Some political analysts have claimed that support for both the war and for President Bush will fall if the war turns out to be longer and more difficult than people expect. (Bush’s speech Wednesday night, you may recall, included a warning that the war might not be the cakewalk that some predict.) That is probably true. Yet even here, the chief political danger may be to the Democrats. If there are setbacks in the war, Democratic opponents of it may be unable to restrain themselves from saying they told us so. Other Democrats will be unable to resist the temptation to increase their criticisms of the president. (It took very little in the way of setbacks in Afghanistan for critics to pronounce it a quagmire.) My guess is that support for the war, and for Bush, will fall just enough for Democrats to underestimate the political dangers of criticizing either.

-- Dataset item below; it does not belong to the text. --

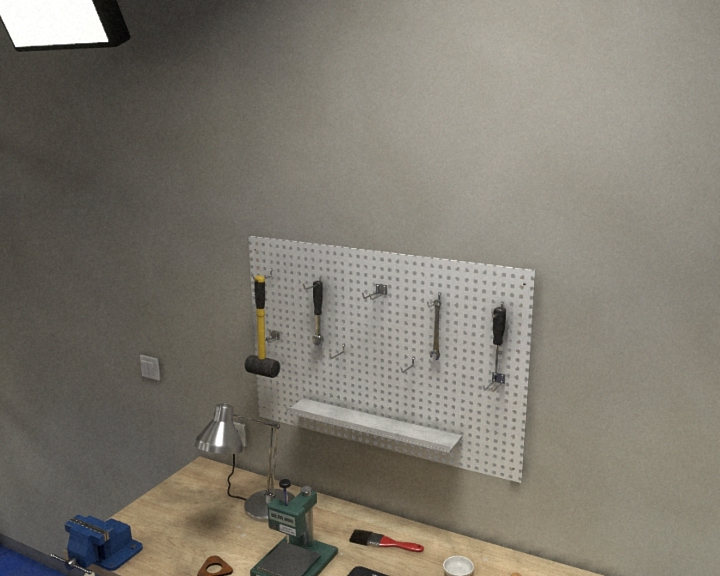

Neither outspoken dovishness, mealy-mouthed straddling, nor me-tooism will solve the Democrats’ political problem on national security. The party has two real choices. It can reinvent itself as a party that thinks seriously about foreign-policy issues and has its own distinctive and compelling answers to them. If it follows this route, the party will have to be willing to use force to promote American interests and to project moral confidence about American power. Or the party can hope that national-security issues cease to matter to American voters.